Martin, Himel & Peytavin, New Orleans, for defendants-respondents.

SANDERS, Justice.

This is a succession proceeding. Certain children and grandchildren of Louis Robert Webre and Mrs. Ulyssia Landry Webre, the decedents, seek an inventory and administration of the estates. They also seek to annul as simulations separate conveyances of land by the decedents to two other children, Septime Raymond Webre and Ada Webre Boudreaux. Alternatively, the petitioners pray for collation of the property.

The assailed conveyances were executed on February 15, 1938. Louis Robert Webre died on September 25, 1940; his wife, Ulyssia Landry Webre, died on November 10, 1947. The petitioners brought this proceeding on November 6, 1950, more than ten years after the death of Louis Robert Webre.

In the answer filed, the defendants asserted the validity of the conveyances and resisted collation. They also pleaded the prescription of five years under LSA-C.C. Article 3542 and of ten years under LSA-C.C. Article 3544 as to the conveyance made by Louis Robert Webre.
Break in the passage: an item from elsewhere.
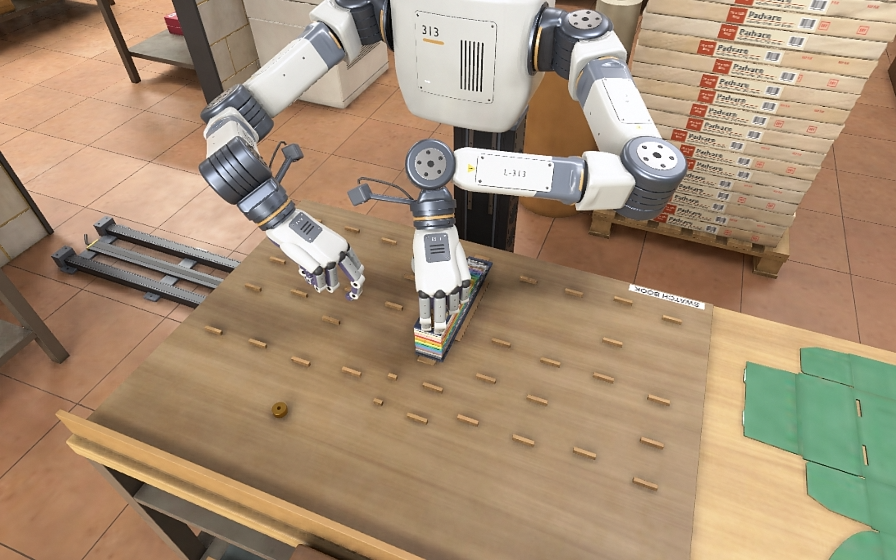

On September 26, 1962, the petitioners sought to file a supplemental and amended petition alleging alternatively that if it should be found that the defendants had paid any consideration for the land, then the price was very low, being an advantage to be collated by the defendants under LSA-C.C. Article 1248. The defendants objected to the supplemental petition, and the Court maintained the objection.

The district court sustained the plea of prescription of five years for the reduction of excessive donations under LSA-C.C. Article 3542 as to the conveyance made by Louis Robert Webre. The plaintiffs appealed. The defendants answered the appeal, praying that the judgment of the district court sustaining the prescription of five years be affirmed and, alternatively, that the prescription of ten years under LSA-C.C. Article 3544 be maintained.

The Court of Appeal sustained the prescription of ten years under LSA-C.C. Article 3544 and affirmed the judgment of the district court, as thus amended. La. App., 164 So.2d 49. Upon application of the plaintiffs, we granted a writ of certiorari to review the judgment of the Court of Appeal. 246 La. 728, 167 So.2d 304.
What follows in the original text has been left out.